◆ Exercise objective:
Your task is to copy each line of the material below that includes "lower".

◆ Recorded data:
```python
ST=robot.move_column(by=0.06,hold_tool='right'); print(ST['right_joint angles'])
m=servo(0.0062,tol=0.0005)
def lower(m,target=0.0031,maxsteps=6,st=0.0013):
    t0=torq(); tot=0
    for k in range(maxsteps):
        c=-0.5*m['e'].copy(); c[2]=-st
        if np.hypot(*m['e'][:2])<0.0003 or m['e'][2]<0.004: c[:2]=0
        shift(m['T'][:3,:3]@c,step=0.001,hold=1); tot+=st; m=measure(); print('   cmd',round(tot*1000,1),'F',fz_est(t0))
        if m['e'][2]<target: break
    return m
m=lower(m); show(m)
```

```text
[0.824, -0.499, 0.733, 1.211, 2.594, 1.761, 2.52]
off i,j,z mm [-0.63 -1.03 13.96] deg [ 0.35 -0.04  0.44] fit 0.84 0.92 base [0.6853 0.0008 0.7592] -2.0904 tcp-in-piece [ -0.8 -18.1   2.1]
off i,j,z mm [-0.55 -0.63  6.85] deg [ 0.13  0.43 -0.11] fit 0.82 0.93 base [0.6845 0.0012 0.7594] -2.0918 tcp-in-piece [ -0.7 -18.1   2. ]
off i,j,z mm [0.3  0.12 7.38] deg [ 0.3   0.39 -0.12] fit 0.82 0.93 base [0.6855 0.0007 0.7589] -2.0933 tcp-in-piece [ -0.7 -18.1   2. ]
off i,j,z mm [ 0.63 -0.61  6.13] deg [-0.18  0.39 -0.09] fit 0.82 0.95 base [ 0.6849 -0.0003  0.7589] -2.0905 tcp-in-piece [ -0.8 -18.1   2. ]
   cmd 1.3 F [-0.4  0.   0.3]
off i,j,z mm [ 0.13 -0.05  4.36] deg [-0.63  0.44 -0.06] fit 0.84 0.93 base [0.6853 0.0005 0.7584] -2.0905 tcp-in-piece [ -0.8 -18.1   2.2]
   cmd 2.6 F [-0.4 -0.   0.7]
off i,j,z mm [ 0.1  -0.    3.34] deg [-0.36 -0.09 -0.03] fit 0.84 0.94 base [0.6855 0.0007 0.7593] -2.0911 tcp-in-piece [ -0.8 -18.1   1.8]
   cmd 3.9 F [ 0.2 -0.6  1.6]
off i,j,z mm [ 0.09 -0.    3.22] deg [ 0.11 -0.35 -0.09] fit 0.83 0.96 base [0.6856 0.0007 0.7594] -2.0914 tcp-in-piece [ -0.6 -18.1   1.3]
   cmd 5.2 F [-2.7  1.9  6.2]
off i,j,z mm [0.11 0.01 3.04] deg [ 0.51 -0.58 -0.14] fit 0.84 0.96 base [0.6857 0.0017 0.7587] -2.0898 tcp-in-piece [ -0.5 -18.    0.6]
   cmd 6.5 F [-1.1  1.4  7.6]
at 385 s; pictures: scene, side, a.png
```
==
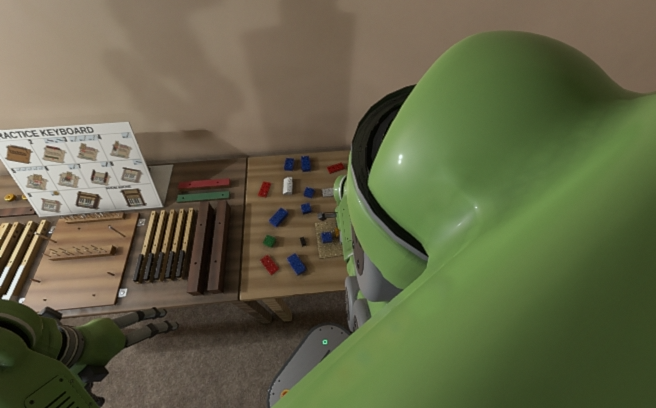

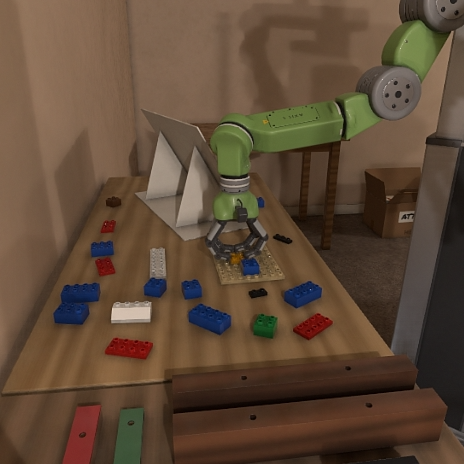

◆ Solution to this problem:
def lower(m,target=0.0031,maxsteps=6,st=0.0013):
m=lower(m); show(m)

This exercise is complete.